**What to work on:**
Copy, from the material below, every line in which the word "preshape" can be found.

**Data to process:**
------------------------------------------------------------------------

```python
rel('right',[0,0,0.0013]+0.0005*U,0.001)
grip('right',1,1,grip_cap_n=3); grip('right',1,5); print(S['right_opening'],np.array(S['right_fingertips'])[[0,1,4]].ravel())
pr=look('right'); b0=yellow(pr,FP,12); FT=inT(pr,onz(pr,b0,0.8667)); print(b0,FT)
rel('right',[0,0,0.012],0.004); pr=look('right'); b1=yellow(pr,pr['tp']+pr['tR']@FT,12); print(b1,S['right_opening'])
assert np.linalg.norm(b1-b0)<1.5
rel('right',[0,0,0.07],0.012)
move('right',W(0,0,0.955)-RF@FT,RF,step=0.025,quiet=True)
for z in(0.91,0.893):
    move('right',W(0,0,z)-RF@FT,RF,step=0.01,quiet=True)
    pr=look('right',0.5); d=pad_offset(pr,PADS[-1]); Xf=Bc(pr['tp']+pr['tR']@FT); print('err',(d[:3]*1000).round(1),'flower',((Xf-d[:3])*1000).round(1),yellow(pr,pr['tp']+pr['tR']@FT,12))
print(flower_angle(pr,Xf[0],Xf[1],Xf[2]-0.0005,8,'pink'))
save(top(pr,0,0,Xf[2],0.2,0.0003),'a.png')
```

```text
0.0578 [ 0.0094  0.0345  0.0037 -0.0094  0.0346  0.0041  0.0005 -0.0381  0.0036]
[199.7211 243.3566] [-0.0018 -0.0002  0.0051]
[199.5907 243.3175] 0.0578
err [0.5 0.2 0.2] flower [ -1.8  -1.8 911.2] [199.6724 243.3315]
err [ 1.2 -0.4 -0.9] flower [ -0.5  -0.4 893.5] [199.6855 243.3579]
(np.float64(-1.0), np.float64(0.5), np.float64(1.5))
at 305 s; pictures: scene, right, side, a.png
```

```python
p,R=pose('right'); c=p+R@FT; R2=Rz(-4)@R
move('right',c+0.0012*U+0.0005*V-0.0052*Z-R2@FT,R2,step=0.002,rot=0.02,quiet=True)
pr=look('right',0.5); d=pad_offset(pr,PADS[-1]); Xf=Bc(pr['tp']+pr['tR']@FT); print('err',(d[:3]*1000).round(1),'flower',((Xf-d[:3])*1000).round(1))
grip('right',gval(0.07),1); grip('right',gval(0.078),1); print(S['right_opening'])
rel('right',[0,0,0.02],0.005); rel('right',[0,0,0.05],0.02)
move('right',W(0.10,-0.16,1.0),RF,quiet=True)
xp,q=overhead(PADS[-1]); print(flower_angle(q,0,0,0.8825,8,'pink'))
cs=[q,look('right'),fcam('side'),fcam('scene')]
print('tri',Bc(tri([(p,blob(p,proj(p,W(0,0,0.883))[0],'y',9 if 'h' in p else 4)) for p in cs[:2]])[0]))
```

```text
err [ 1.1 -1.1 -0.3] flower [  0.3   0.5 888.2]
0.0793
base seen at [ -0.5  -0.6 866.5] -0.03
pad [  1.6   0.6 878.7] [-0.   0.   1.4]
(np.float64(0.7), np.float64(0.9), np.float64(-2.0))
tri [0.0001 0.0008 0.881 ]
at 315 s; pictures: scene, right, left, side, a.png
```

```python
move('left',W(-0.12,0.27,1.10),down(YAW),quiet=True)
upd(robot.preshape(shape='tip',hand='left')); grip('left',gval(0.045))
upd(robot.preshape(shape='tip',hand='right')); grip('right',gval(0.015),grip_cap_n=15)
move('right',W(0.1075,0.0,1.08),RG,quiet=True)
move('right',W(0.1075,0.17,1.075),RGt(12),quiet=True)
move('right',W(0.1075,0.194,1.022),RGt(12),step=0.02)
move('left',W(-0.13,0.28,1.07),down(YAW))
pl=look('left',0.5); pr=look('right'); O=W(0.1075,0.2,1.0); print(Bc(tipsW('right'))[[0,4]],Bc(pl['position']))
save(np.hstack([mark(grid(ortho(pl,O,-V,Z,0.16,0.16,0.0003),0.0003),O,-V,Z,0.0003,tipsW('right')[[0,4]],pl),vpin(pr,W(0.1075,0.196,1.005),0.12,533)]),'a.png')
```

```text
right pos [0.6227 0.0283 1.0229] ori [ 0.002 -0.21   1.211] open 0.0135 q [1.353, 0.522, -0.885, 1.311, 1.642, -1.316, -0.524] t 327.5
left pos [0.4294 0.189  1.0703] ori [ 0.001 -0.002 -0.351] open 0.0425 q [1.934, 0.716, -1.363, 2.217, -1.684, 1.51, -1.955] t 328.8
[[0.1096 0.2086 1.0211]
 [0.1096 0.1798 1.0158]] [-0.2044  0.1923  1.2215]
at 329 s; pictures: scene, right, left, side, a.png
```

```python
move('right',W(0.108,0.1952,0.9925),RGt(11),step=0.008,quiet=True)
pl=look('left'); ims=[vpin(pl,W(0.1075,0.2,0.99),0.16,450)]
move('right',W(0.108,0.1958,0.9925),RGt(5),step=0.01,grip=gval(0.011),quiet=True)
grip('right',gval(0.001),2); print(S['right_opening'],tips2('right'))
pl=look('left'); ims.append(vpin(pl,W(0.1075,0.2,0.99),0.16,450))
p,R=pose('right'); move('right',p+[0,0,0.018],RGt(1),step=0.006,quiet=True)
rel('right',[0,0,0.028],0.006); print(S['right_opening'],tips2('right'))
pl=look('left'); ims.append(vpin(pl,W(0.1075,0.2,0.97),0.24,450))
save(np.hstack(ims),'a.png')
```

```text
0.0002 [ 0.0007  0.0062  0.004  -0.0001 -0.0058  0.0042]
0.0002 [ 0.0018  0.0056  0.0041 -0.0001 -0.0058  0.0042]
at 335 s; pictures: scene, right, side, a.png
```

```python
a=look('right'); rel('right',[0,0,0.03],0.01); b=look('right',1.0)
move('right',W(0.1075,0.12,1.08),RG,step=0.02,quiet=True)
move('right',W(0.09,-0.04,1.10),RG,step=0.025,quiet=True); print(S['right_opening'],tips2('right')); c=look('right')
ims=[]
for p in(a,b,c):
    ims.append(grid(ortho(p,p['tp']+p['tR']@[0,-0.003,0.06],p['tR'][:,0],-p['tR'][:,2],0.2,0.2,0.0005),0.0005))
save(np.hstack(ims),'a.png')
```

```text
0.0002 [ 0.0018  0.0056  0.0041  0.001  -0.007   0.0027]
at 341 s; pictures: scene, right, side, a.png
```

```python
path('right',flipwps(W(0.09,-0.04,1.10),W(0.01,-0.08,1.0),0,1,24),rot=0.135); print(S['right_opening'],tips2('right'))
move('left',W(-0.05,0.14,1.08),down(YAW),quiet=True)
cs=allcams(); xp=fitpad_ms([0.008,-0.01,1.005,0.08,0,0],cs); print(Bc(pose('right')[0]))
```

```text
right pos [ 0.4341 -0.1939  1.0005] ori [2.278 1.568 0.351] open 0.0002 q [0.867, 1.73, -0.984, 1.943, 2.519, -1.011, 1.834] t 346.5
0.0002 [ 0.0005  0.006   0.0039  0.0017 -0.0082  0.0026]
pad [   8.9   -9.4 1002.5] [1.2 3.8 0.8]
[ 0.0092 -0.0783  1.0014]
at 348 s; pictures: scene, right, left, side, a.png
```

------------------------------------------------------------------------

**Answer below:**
upd(robot.preshape(shape='tip',hand='left')); grip('left',gval(0.045))
upd(robot.preshape(shape='tip',hand='right')); grip('right',gval(0.015),grip_cap_n=15)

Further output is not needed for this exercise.